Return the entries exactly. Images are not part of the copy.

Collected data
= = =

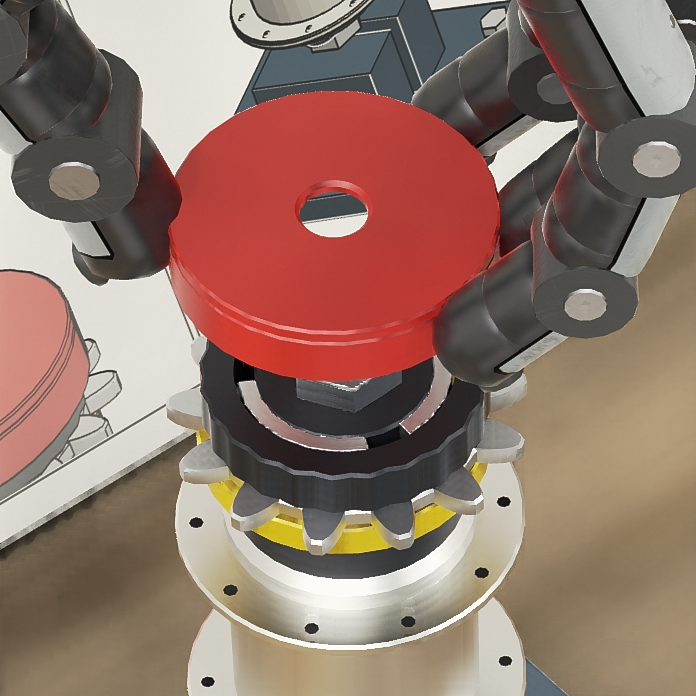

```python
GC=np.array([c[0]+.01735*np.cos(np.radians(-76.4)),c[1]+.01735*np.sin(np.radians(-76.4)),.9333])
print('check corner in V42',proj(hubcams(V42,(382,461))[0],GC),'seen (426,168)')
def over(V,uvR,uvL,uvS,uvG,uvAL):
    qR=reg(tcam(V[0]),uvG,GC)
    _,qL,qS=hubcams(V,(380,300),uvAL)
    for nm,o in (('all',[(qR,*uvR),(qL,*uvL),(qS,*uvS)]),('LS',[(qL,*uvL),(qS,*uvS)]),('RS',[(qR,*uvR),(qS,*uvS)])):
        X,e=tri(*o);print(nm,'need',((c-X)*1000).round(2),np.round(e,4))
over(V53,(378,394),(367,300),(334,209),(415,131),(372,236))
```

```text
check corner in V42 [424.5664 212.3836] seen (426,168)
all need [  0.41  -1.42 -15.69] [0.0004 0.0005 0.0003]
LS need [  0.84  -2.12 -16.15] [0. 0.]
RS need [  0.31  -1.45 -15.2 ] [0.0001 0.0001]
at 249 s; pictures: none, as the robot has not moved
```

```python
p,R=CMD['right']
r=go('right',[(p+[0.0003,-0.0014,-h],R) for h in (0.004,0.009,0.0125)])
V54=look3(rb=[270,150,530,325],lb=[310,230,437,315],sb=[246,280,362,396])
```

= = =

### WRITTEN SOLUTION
```python
GC=np.array([c[0]+.01735*np.cos(np.radians(-76.4)),c[1]+.01735*np.sin(np.radians(-76.4)),.9333])
print('check corner in V42',proj(hubcams(V42,(382,461))[0],GC),'seen (426,168)')
def over(V,uvR,uvL,uvS,uvG,uvAL):
    qR=reg(tcam(V[0]),uvG,GC)
    _,qL,qS=hubcams(V,(380,300),uvAL)
    for nm,o in (('all',[(qR,*uvR),(qL,*uvL),(qS,*uvS)]),('LS',[(qL,*uvL),(qS,*uvS)]),('RS',[(qR,*uvR),(qS,*uvS)])):
        X,e=tri(*o);print(nm,'need',((c-X)*1000).round(2),np.round(e,4))
over(V53,(378,394),(367,300),(334,209),(415,131),(372,236))
```

```text
check corner in V42 [424.5664 212.3836] seen (426,168)
all need [  0.41  -1.42 -15.69] [0.0004 0.0005 0.0003]
LS need [  0.84  -2.12 -16.15] [0. 0.]
RS need [  0.31  -1.45 -15.2 ] [0.0001 0.0001]
at 249 s; pictures: none, as the robot has not moved
```

```python
p,R=CMD['right']
r=go('right',[(p+[0.0003,-0.0014,-h],R) for h in (0.004,0.009,0.0125)])
V54=look3(rb=[270,150,530,325],lb=[310,230,437,315],sb=[246,280,362,396])
```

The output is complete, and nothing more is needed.